楚云声不期然想到了大周八皇子徐宇轩的那张脸。

看来蝴蝶翅膀扇起来,若是地位足够高,力量足够大,光环夺来得也快,那不仅可以扇死主角,还可以将剧情扇得飞快。

慕清嘉跑回大周,对楚云声来说,称不上一件坏事。若是利用得当,说不得还会是一件好事。

所以对此,楚云声只下令多巡视几遍边境,关注下大周国内,便没再多做布置。

不知不觉,这个夜夜扬着纷飞大雪的年已终于过去。

初五大朝会上,北寒锋九族从普通地牢被迁到了死牢,只待确认主角可杀之后便会斩首。

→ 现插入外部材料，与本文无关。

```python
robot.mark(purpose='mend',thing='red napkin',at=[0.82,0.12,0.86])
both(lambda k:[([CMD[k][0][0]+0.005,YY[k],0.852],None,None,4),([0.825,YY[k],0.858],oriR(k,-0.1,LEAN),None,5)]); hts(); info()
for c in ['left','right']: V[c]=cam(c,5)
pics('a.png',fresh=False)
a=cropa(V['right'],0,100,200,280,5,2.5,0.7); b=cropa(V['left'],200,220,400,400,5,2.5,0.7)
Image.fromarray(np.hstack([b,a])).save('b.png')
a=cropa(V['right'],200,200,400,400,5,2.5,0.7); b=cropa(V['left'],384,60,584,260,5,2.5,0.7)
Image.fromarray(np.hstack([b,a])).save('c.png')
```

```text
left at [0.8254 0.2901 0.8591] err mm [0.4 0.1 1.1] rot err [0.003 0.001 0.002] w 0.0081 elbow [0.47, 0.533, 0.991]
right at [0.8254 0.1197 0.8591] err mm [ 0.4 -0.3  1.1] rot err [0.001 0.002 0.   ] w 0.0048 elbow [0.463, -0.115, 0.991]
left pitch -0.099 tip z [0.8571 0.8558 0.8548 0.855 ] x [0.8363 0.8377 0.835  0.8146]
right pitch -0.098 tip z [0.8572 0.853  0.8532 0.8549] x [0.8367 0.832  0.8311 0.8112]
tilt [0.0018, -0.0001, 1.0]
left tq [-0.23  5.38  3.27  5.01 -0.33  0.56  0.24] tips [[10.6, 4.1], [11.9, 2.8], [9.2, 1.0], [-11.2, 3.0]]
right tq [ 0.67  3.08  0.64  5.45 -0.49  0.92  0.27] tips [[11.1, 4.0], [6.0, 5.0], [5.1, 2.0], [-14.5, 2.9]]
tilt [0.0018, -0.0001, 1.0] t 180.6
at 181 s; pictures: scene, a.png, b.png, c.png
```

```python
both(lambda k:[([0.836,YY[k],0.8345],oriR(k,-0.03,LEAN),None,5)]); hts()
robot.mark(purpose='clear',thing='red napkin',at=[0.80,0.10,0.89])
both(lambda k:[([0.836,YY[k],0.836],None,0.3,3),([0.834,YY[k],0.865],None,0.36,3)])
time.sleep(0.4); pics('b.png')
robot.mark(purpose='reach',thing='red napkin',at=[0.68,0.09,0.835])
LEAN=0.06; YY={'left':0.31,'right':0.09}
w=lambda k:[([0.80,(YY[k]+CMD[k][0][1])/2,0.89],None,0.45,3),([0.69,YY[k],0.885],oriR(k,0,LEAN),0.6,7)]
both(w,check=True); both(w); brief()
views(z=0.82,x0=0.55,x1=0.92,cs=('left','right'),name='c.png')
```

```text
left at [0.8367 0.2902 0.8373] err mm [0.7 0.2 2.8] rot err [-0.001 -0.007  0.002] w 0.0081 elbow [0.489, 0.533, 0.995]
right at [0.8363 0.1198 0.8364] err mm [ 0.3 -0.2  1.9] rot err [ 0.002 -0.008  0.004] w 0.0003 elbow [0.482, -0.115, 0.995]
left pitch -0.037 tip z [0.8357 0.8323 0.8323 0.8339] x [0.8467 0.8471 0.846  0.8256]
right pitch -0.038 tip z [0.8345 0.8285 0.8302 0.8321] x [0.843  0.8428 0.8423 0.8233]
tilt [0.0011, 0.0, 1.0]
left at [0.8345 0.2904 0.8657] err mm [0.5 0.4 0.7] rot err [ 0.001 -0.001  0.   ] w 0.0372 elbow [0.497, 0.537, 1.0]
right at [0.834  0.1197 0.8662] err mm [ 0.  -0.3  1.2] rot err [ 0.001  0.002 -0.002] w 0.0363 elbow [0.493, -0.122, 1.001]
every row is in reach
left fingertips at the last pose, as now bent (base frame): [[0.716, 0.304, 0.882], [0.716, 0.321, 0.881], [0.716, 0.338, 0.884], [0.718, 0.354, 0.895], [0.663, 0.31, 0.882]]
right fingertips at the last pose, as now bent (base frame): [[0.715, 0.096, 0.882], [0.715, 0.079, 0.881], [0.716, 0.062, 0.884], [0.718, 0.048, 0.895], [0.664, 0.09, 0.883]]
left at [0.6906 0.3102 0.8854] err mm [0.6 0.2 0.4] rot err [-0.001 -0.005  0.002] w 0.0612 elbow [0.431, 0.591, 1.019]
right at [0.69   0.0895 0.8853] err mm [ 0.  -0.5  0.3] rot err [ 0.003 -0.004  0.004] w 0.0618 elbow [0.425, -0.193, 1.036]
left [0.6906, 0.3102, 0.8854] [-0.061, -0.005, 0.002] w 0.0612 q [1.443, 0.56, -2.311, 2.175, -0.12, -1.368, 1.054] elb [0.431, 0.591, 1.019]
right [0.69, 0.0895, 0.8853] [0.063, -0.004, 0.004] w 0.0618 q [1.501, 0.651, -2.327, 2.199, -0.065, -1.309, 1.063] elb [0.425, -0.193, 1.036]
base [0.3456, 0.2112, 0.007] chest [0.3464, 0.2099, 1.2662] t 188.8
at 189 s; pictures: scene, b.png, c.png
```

玄袍滚金的摄政王依旧站在百官之首,神情淡然冷漠。

太极殿内的文武大臣比起年前要少上一些。

四大世家的家主全都告病在家,连带着世家派系的大臣们也病了一般,乍一瞧跟世家那片闹了瘟疫似的,一个传染俩。

将门来的武官也不多,约莫不是有病,而是没脸见人。毕竟这开年的第一次朝会,商议处置除夕谋反的乱党,是往将门脸上甩巴掌。

王府中的一些幕僚有些担心世家消极对抗,煽动一些大臣称病撂挑子。世家的根须遍布各衙门,若是罢工了,朝堂说不得大动荡一番。

但楚云声并不忧心这些。

他知道世家不敢。

若是世家真敢挥动这些根须罢了工,那龙椅上那有主意小白眼狼说不得就敢把这些官位全抢了,还把一口黑锅扣在他头上。